P={ a|a=(1, m)} Q={ b|b=(1-n,1+n)} P and Q are sets of vectors, How to find P∩Q? P={ a|a=(1, m)} Q={ b|b=(1-n,1+n)} P and Q are sets of vectors, P∩Q How P∩Q?

Let 1-n=1 give n=0,
So 1+n=1, then m=1,
So P∩Q={(1,1)}.

The known vector ab is a nonzero vector,|a-b|=|a||b| Sorry I didn't finish. What condition should vector a vector b satisfy

A and b are mutually opposite vectors

If vector AB is a unit vector, is vector BA a unit vector? Is the unit vector direction certain? Thank you, sir.

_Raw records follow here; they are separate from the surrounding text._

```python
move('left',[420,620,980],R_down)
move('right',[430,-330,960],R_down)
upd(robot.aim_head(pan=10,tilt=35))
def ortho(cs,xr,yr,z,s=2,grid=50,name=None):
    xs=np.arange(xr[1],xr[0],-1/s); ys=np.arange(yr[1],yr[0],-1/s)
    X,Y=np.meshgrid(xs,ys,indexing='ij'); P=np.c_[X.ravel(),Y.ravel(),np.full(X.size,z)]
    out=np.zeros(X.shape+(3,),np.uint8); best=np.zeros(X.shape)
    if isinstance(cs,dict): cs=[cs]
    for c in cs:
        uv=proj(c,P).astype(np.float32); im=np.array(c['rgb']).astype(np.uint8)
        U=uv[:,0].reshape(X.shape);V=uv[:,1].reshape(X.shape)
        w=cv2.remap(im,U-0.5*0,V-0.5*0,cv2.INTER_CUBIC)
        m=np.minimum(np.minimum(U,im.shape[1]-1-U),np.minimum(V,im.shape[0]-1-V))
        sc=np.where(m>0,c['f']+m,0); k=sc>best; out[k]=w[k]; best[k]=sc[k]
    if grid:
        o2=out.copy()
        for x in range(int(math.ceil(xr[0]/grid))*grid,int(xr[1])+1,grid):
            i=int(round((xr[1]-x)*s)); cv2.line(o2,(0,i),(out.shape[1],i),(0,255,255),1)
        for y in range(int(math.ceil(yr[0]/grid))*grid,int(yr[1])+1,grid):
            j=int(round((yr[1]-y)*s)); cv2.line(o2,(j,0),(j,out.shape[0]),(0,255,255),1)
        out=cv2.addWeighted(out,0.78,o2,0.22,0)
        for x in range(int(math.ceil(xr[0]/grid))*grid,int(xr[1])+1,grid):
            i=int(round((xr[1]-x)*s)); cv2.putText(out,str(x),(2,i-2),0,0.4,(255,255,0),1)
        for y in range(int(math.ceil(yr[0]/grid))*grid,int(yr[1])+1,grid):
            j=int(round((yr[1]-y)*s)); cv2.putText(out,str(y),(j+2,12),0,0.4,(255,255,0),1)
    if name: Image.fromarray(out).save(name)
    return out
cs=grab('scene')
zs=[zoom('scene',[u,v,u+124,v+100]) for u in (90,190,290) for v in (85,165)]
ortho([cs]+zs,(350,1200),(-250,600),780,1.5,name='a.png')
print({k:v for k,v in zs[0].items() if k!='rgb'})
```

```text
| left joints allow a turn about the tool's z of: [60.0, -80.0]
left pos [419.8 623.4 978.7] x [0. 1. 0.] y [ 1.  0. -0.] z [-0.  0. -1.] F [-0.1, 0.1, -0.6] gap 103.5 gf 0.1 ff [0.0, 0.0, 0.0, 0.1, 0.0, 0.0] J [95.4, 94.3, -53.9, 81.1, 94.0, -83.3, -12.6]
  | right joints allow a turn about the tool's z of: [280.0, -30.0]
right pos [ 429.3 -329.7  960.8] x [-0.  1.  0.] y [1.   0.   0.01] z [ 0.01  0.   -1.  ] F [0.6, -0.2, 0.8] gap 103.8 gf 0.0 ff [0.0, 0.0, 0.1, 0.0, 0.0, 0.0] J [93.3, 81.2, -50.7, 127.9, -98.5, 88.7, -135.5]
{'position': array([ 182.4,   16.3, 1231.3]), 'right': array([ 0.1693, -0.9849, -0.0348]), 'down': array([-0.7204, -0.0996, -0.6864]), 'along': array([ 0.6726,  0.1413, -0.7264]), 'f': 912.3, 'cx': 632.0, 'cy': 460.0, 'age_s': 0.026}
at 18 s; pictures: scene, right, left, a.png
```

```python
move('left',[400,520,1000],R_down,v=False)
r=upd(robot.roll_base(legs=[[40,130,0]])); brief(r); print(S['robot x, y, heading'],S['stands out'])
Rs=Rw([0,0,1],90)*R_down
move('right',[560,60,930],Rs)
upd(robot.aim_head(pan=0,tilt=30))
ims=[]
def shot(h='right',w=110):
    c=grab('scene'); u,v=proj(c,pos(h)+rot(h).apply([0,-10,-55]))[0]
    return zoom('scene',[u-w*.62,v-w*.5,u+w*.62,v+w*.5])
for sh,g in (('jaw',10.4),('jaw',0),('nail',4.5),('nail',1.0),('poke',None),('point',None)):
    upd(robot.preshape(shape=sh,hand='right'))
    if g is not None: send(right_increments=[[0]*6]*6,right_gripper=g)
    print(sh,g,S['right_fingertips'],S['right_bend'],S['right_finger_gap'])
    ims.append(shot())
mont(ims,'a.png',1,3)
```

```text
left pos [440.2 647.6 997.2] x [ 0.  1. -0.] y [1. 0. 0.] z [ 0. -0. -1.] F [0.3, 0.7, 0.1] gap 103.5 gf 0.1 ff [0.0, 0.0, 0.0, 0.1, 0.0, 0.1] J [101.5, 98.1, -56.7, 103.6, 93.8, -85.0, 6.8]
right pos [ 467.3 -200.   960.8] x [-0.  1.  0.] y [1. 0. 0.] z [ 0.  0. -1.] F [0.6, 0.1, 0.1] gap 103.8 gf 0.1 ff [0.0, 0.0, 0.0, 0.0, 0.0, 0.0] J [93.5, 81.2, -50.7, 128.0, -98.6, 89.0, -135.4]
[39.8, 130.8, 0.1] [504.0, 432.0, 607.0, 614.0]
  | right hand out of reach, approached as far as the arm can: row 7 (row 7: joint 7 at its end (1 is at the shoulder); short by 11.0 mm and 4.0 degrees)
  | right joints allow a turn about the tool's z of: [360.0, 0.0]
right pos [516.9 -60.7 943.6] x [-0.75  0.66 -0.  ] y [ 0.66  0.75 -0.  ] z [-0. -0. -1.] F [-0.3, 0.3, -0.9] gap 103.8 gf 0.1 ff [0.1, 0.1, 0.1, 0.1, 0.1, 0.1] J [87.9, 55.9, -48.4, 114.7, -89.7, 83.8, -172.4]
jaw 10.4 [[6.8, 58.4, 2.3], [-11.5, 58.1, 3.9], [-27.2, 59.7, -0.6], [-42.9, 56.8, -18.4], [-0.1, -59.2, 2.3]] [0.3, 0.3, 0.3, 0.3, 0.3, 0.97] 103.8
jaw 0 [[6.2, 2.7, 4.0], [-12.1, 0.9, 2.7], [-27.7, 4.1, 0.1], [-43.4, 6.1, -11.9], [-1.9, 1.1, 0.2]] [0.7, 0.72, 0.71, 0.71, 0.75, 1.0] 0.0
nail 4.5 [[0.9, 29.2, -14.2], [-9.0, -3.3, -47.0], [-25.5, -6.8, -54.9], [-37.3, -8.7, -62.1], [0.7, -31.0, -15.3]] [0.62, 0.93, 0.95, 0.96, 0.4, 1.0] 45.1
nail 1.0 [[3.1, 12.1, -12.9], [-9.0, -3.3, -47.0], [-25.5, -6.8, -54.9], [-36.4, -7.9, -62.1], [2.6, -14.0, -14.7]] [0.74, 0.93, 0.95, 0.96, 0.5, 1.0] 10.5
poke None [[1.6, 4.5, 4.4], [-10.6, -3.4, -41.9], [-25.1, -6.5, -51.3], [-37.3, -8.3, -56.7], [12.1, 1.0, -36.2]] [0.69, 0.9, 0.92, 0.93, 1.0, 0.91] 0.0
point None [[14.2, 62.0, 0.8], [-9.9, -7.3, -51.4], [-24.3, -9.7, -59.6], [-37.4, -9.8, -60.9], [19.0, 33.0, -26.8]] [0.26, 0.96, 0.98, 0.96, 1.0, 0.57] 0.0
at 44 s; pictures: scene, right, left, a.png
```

Find the unit vector collinear with vector a=(6,8).

The modulus of a is the root number (6^2+8^2)=10
The unit vector is the modulus of a/a
Yes (3/5,4/5)
Same direction, size 1

The modulus of a is the root number (6^2+8^2)=10
The unit vector is the module of a/a
Yes (3/5,4/5)
Same direction, size 1

If vector a=(6,-8), then the unit vector collinear with vector a is

(6/10,-8/10)=(0.6,-0.8)

The unit vector coordinates perpendicular to vector a=(-6,8) are (8,6)。 (-8,-6) Why not

Let b=(x, y)
Then: x^2+y^2=1
A⊥b, i.e.:
A·b=(-6,8)·(x, y)=-6x+8y=0
I.e.3x=4y
Therefore:(3x/4)^2+x^2=1
I.e. x^2=16/25
I.e. x =4/5 or -4/5
I.e. y =3/5 or -3/5
Therefore: b=(4/5,3/5) or b=(-4/5,-3/5)
There are two answers. No problem.

P={ a|a=(1, m)} Q={ b|b=(1-n,1+n)} P and Q are sets of vectors, How to find P∩Q? P={ a|a=(1, m)} Q={ b|b=(1-n,1+n)} P and Q are sets of vectors, P∩Q How P∩Q?